Systematic Approach to Explanation of the Rigid Disk Phase Transition

Abstract

By classifying particle center positions with a hexagonal grid, evaluation of the two-dimensional rigid sphere partition function is reduced to a special lattice statistics problem, with precisely defined nearest-neighbor effective pair interactions. The hexagonal cell size is chosen to be the maximum consistent with no more than double occupancy. Since the resulting lattice partition function (with three states per site) contains a collectively determined many-cell effective interaction Δ*, as well as nearest-neighbor contributions, it becomes necessary to examine in detail the statistical geometry of available phase space for the original spheres, under varying restraints of nearest-neighbor cell distribution.
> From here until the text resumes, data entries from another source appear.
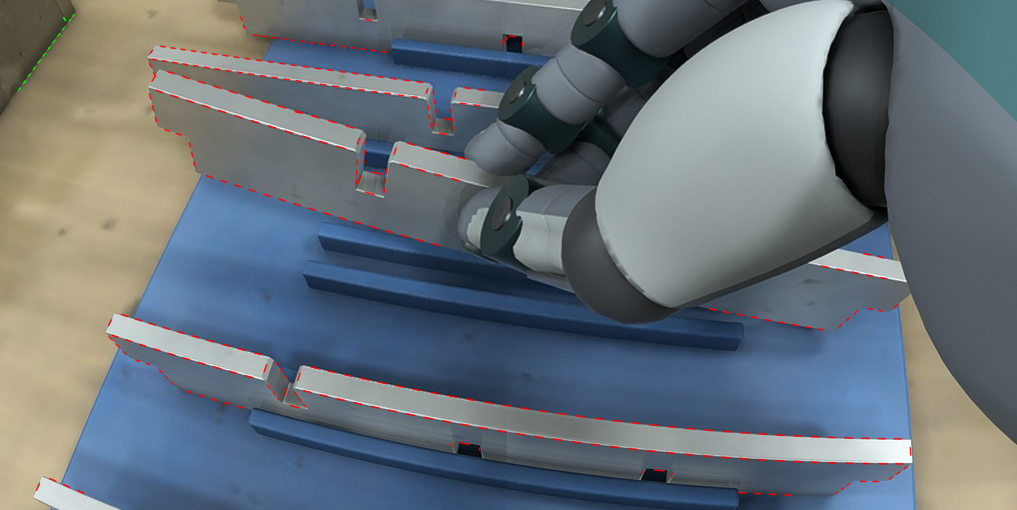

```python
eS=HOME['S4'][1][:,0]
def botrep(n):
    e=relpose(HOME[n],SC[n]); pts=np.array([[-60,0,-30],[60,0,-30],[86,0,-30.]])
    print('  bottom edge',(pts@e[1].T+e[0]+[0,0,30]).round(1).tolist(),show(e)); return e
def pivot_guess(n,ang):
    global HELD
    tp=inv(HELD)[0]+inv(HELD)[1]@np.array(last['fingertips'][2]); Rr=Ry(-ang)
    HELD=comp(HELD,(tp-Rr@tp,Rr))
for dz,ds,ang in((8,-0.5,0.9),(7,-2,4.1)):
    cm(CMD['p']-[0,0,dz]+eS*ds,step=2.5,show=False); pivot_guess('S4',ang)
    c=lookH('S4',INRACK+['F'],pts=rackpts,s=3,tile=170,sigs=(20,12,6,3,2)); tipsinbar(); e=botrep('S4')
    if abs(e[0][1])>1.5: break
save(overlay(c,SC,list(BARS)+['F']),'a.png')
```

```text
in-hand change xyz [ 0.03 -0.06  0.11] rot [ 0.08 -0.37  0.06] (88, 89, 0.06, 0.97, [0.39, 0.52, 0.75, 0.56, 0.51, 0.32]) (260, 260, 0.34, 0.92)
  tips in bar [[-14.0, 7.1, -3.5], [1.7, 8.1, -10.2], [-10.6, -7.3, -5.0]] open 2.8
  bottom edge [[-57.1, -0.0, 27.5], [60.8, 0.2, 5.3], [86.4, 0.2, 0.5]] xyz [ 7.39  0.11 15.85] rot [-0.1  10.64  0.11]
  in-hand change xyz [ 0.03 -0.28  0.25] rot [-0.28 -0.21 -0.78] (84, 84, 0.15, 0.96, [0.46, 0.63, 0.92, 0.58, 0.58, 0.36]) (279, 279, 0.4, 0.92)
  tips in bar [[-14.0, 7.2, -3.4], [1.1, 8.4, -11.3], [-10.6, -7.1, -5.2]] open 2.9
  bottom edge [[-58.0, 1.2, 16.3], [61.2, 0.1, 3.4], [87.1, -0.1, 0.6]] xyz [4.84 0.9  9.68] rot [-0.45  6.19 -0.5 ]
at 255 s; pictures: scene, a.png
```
Accordingly, we obtain for the first time an unambiguous definition of ``random close-packed'' or ``glassy'' arrangements of spheres (which however are not themselves equilibrium states), and to relations between properties of these arrangements, and of Δ*. The key features which subsequently allow description of rigid sphere order—disorder behavior are: (1) the observation that certain nearest-neighbor cell pairs which occur in the glassy state (both unoccupied and both doubly occupied) are geometrically excluded completely in the ordered, close-packed arrangement; (2) Δ* sensitively depends upon these pair distributions. In spite of the fact that Δ* is thereby assigned a specially generalized free-volume form, the theory leads to a proper virial series development at low density. In addition, we report some preliminary results for the effective cell interactions, for glassy state parameters, and some calculations designed to reveal the structure of Δ*. Although this analysis does not yet represent a full quantitative theory of the two-dimensional rigid disk system, it does lead to a novel qualitative explanation of how a fluid—solid transition can occur, and suggestions are given for completing the quantification.